Doch eine aktuelle Studie des Potsdam-Instituts warnt davor. Der Ausstieg könnte durch die unnatürliche Wettbewerbsveränderung und durch die komplizierten Mechanismen im europäischen Emissionshandel den Gesamtausstoß sogar noch steigen lassen. Denn wenn die Kohlekraftwerke in Deutschland abgeschaltet werden, sinkt das Stromangebot und der Strompreis würde zwangsläufig steigen. Darüber würden sich alle anderen Betreiber von teils veralteten und unrentablen Kohlekraftwerken freuen, die dann wieder gewinnbringend betrieben werden könnten. Infolge der gestiegenen Nachfrage würden sie wohl ihre Produktion erhöhen – und damit ihren Ausstoß an CO2.
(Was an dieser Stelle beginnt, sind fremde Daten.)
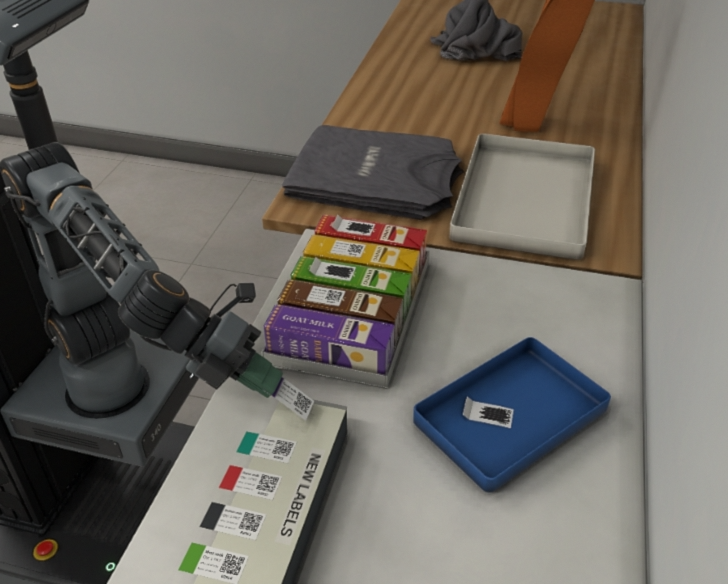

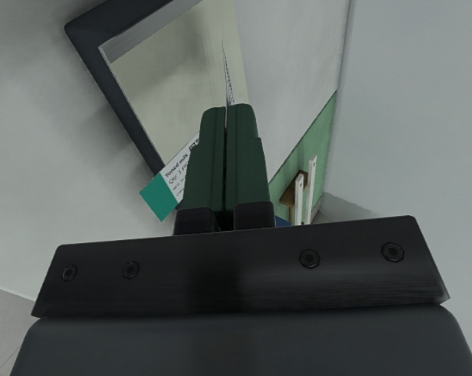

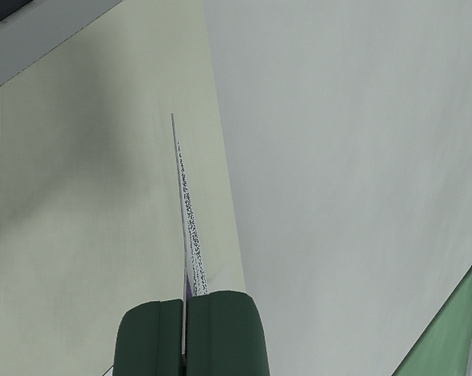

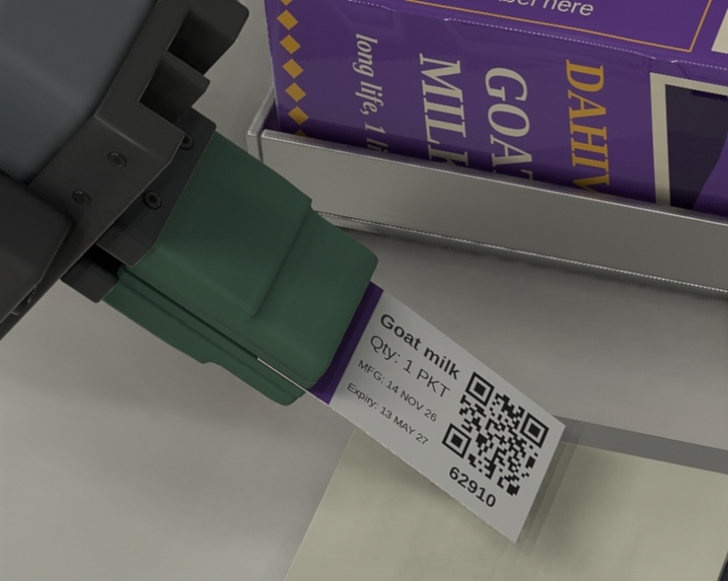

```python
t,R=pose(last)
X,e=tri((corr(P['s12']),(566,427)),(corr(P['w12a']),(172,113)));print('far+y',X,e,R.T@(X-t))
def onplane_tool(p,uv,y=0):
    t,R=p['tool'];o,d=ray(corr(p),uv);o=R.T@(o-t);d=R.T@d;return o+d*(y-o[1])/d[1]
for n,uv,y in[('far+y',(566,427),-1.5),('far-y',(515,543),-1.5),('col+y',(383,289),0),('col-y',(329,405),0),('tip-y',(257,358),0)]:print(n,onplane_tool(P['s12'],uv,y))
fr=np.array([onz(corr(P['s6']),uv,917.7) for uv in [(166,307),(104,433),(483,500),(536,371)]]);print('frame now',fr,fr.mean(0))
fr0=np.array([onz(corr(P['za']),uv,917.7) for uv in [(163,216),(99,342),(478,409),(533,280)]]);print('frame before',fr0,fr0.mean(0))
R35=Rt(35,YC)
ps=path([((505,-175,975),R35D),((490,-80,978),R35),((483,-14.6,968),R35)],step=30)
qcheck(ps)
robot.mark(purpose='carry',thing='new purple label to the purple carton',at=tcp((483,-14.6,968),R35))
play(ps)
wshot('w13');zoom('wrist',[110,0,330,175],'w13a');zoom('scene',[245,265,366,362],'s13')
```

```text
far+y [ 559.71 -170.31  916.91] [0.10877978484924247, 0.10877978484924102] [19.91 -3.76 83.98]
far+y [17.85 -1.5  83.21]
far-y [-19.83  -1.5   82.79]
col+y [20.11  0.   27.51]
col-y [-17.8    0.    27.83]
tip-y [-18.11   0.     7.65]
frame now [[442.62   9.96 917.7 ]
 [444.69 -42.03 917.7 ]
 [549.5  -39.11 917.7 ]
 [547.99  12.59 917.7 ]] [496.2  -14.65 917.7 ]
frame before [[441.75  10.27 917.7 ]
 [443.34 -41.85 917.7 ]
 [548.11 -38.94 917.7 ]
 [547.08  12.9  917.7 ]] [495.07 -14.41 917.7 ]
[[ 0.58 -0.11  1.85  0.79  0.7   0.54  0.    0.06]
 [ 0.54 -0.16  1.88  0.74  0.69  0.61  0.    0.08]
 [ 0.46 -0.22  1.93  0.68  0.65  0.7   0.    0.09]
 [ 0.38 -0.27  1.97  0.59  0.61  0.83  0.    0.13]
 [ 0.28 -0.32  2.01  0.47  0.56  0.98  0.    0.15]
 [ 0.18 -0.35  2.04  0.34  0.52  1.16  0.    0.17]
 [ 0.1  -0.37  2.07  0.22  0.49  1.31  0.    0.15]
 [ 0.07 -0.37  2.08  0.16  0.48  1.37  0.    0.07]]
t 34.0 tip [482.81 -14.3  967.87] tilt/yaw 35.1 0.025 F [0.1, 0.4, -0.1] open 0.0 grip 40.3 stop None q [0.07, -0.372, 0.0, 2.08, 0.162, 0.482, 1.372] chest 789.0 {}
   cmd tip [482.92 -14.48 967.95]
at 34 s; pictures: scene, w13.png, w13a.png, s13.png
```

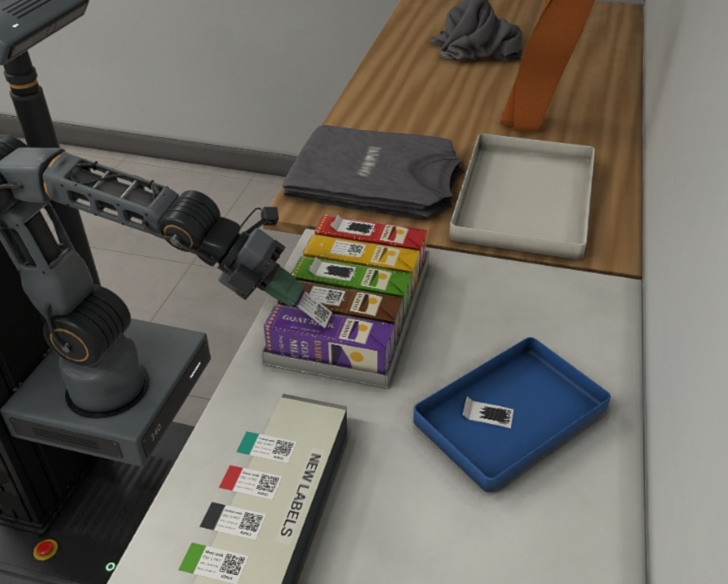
Gleichzeitig würde die Nachfrage nach Emissionsberechtigungszertifikaten im europäischen Emissionshandel sinken, weshalb deren Preis fallen wird. Stromproduzenten aus dem Ausland würden erfreut die billigeren Emissionsberechtigungen erwerben und damit ihren CO2-Ausstoß erhöhen.

„Pfiffige“ Idee: Preis für CO2

Doch die Forscher haben Ideen für eine Abhilfe aus der Misere: Zahlen für CO2! Müsste in Deutschland 30 bis 60 Euro pro Tonne CO2 im Jahr 2030 bezahlt werden, so würden die nationalen Klimaziele im Stromsektor erreicht. In nur 20 Jahren würde das die Deutschen etwa 19 Milliarden Euro kosten.

Außerdem schlagen die Forscher vor, Emissionszertifikate zu löschen, um ihren Preis oben zu halten. Nur so ließe sich die bloße Verlagerung der Stromproduktion verhindern, also keine Stromproduktion und kein CO2-Ausstoß in Deutschland, umso mehr in den Nachbarländern. Durch die Einführung eines Mindestpreises für CO2-Zertifikate im gesamten europäischen Emissionshandel könnte das verhindert werden. Denn wenn der Marktpreis unter dem Mindestpreis der Zertifikate liegt, werden automatisch Zertifikate zurückgehalten und können gelöscht werden.

Es ist nur fraglich, ob die anderen europäischen Staaten Deutschland den Gefallen tun werden, höhere Steuereinnahmen von ihren Einwohnern einzufordern, damit die deutsche Klimahysterie behandelt werden kann.